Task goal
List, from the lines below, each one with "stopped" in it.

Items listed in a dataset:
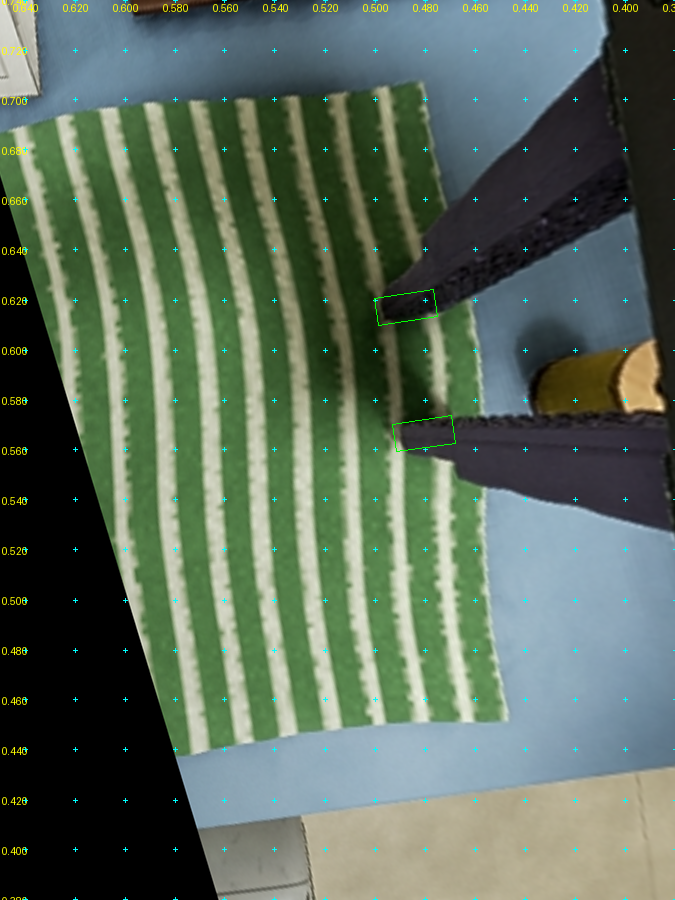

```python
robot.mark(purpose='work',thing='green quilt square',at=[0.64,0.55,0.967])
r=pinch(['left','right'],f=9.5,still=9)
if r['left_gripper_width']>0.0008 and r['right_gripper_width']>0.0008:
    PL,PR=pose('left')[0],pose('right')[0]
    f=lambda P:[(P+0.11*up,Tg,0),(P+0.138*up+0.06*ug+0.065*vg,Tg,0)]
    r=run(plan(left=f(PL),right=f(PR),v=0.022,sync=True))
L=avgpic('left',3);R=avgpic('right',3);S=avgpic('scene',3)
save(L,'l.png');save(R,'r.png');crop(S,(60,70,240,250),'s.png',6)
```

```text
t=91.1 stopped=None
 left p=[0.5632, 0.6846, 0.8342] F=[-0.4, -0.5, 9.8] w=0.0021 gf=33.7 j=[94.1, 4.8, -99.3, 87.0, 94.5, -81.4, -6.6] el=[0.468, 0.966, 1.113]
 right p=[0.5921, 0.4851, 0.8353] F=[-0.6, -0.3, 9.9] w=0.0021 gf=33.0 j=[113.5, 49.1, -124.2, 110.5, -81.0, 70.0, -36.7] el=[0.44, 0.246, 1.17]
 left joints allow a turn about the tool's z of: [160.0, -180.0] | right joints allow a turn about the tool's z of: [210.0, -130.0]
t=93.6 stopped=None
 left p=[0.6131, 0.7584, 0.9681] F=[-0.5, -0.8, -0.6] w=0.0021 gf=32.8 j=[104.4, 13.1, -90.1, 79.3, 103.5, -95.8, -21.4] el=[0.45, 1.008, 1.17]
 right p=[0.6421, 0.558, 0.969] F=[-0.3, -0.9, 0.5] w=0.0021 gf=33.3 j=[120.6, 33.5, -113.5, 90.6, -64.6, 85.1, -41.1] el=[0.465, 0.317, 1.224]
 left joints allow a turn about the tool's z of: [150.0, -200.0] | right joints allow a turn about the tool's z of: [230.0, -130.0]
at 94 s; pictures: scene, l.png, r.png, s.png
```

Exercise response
t=91.1 stopped=None
t=93.6 stopped=None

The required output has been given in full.